裴松凛睁开了眼,瞳孔里渗出了阴郁的色彩。
敲门的人, 正好是昨天晚上被他玩了一道的金丝熊。
尤莱斯站在门口, 脸色憔悴。
他昨天晚上要么梦见自己被炸得四分五裂,要么梦见自己被藏尸海瑞斯试验区, 翻来覆去净是噩梦,他干脆不睡了,一大早起来迅速收拾东西搬回学校。
搬过来还不够, 甚至还要掐点守在裴松凛门前。
早上七点, 是正常学生起来的点钟, 更何况他们还有课, 应该会提前起来。
本来尤莱斯还酝酿着要怎么开口请人一起去吃早饭, 结果跟前的门被猛地拉开, 房间的主人一点耐心也无。
裴松凛没睡饱, 连眉梢都沾着戾气,头发凌乱,眼神阴沉,清透的眼瞳像割裂的玻璃片,凶意十足。
“有事?”
这两个字渗得尤莱斯一慌:“你……您没睡醒吗?”
甚至下意识用上了敬称。
尤莱斯小心翼翼,心说这人好大的起床气啊。
裴松凛狠狠瞪了他一眼,懒得跟他扯,转身就想回去继续补觉。
尤莱斯连忙攥着他:“哥,吃早餐吗,我给你带。”
坐在正厅,时刻预备着这两位要打起来的另外两个舍友纷纷茫然。
刚开学的时候尤莱斯还吩咐他们要孤立这位叫言林的同学,结果这才多久,怎么就是尤莱斯亲自去示好了?

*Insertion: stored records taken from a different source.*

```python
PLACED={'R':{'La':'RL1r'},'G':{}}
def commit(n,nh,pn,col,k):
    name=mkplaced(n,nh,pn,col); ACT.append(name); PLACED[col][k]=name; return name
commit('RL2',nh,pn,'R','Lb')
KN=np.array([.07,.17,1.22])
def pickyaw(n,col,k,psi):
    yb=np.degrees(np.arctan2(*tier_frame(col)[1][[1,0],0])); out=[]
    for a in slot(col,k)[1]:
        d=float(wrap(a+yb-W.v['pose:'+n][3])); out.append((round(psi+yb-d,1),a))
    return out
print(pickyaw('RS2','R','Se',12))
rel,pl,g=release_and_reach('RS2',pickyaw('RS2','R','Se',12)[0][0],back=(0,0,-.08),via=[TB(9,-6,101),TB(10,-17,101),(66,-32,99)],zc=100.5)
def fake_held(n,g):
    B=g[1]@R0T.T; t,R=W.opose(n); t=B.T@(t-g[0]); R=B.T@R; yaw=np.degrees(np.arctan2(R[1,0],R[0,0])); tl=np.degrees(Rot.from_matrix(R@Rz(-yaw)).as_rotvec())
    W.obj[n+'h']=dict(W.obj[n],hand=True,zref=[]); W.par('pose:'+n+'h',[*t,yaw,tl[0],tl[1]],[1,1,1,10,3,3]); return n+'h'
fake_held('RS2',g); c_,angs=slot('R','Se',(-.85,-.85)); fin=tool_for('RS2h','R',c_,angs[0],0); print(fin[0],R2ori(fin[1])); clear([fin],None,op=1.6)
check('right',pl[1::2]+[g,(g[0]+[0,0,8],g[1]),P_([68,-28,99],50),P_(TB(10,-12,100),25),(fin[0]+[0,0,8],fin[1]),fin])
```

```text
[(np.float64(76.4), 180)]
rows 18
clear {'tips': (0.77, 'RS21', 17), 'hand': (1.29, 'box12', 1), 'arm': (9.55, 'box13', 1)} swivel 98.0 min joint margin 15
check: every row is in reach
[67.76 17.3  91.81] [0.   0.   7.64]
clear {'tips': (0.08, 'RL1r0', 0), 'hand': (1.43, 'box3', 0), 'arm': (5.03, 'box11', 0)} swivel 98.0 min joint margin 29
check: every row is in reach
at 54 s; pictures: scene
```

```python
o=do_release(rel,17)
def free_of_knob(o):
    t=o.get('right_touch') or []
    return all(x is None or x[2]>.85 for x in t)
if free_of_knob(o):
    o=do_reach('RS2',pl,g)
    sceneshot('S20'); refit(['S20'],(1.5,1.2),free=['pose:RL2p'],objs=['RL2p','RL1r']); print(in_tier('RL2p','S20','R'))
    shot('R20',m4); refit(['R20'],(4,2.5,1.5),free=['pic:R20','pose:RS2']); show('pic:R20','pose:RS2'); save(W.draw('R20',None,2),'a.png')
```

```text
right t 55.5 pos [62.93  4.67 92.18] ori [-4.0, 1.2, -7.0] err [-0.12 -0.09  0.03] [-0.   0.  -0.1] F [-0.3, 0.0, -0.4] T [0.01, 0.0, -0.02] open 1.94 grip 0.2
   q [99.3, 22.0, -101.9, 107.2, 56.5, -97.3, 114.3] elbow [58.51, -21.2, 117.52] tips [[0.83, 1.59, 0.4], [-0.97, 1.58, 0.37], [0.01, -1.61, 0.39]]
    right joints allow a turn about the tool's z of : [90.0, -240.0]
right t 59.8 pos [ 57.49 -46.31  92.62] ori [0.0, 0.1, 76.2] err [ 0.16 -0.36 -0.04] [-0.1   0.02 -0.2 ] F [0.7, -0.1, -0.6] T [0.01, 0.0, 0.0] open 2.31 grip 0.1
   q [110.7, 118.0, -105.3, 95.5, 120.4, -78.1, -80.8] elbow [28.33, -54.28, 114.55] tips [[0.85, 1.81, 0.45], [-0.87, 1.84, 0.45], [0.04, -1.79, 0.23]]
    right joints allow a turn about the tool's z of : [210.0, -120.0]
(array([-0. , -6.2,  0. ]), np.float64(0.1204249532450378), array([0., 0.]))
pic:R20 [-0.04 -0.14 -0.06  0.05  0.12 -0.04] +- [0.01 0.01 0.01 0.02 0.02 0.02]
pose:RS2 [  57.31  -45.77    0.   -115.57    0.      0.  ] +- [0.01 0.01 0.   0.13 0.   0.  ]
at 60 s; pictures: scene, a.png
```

“谁是你哥?”裴松凛提着他的后颈,跟拎宠物一样把他扔到门口,“再敲门试试看。”
被恐吓了,尤莱斯孤零零地坐在门口,像被主人遗弃的小仓鼠。
两个舍友犹豫了半天,到底是没敢上来问小少爷到底发生了什么事。
又等了小半个小时,裴松凛才出来。
他换了身衣服,头发还有点凌乱,出来的时候一副没看到门口竖了个人的样子,转身就要走。
尤莱斯本来一脸期望地看着他,想着这人多少还是理他两句,结果没想到自己完全被当成了空气。
在原地犹豫了一会儿,他一脸不情愿但还是老老实实跟在裴松凛身后。
去海瑞斯的餐厅领取了营养剂,尤莱斯没话找话地套近乎:“你今天要去听哪个教授的课?不会是姓言的吧?我有不太好的预感,我们还是去琼斯教授那儿……”
话没说完,尤莱斯就看到了教学楼门口,恍如地狱使者般的言欲。
言上将罕见地没穿着便服,上身是修身慵懒的白衬衣,不是死板的款式,没束领带,黑色的长裤收在高筒军靴中,乍一眼看过去还有三分凉丝丝的书生气。
看着,和平时那副冰冷魔鬼的样子……很不一样。
只不过这仅有一点的随和文雅在言欲侧首时瞬间消散,那漆黑的眸扫过来时,尤莱斯只感觉一股恶寒袭上自己的后背,全身上下的神经都在这一刻绷紧。
金丝熊恨不得就地挖个洞把自己藏起来,而裴松凛却坦然一挥手:“言教授,早上好。”
叫得自然,笑容灿烂。
言欲上楼的脚步微顿,随着他的声音一同想起的,是昨天晚上那句“我喜欢你”。
他蓦地回头,出于礼貌地应了一声。
裴松凛这个举动不单让尤莱斯惶恐,连路过的几个学生都投来讶然的目光。